Culture-Independent Analysis of Fecal Enterobacteria in Environmental Samples by Single-Cell mRNA Profiling

Han Chen,{dagger} Gomathinayagam Ponniah,{dagger} Nancy Salonen, and Paul Blum*

Beadle Center for Genetics, University of Nebraska—Lincoln, Lincoln, Nebraska

Received 19 December 2003/ Accepted 31 March 2004

A culture-independent method called mRNA profiling has been developed for the analysis of fecal enterobacteria and their physiological status in environmental samples. This taxon-specific approach determines the single-cell content of selected gene transcripts whose abundance is either directly or inversely proportional to growth state. Fluorescence in situ hybridization using fluorochrome-labeled oligonucleotide probes was used to measure the cellular concentration of fis and dps mRNA. Relative levels of these transcripts provided a measure of cell growth state and the ability to enumerate fecal enterobacterial cell number. Orthologs were cloned by inverse PCR from several major enterobacterial genera, and probes specific for fecal enterobacteria were designed using multiple DNA sequence alignments. Probe specificity was determined experimentally using pure and mixed cultures of the major enterobacterial genera as well as secondary treated wastewater samples seeded with pure culture inocula. Analysis of the fecal enterobacterial community resident in unseeded secondary treated wastewater detected fluctuations in transcript abundance that were commensurate with incubation time and nutrient availability and demonstrated the utility of the method using environmental samples. mRNA profiling provides a new strategy to improve wastewater disinfection efficiency by accelerating water quality analysis.

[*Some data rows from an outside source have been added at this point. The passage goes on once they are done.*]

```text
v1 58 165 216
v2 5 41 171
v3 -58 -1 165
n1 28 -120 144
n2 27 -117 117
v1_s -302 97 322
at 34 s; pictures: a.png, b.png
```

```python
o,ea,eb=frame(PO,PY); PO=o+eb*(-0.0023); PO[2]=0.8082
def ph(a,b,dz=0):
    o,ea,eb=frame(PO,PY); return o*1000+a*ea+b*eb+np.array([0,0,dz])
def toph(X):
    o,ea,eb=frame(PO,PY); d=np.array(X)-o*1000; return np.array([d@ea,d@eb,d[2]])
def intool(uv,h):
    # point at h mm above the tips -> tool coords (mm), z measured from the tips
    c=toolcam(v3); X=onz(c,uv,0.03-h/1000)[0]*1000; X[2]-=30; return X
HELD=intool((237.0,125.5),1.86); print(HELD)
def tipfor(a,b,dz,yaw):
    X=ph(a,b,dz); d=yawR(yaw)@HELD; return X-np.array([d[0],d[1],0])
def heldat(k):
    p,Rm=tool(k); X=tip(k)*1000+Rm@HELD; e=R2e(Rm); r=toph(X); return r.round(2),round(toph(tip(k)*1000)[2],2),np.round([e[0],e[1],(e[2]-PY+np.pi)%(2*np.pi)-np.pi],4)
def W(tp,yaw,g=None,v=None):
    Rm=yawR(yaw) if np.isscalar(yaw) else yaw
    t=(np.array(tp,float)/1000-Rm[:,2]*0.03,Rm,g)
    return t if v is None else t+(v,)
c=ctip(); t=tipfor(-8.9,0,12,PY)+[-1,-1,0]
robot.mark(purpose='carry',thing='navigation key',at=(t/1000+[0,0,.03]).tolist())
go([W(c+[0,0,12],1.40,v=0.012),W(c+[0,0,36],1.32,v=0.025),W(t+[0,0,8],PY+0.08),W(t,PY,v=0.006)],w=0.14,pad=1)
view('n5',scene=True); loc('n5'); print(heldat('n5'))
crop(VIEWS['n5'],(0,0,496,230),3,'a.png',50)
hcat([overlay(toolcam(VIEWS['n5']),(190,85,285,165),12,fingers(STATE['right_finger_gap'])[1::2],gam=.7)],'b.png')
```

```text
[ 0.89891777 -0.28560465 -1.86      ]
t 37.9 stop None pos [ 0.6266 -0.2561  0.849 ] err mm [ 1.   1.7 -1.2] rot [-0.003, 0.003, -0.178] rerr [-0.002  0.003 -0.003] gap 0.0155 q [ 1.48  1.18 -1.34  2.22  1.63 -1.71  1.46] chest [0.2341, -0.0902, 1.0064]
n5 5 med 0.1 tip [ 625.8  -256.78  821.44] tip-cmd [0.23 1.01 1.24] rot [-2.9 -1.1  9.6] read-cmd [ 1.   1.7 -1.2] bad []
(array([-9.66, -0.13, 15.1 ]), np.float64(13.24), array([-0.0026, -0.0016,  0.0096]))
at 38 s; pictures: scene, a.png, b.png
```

* Corresponding author. Mailing address: E234 Beadle Center for Genetics, University of Nebraska, Lincoln, NE 68588-0666. Phone: (402) 472-2769. Fax: (402) 472-8722. E-mail: pblum1{at}unl.edu.

{dagger} H.C. and G.P. contributed equally to this work.


Applied and Environmental Microbiology, August 2004, p. 4432-4439, Vol. 70, No. 8
0099-2240/04/$08.00+0     DOI: 10.1128/AEM.70.8.4432-4439.2004
Copyright © 2004, American Society for Microbiology. All Rights Reserved.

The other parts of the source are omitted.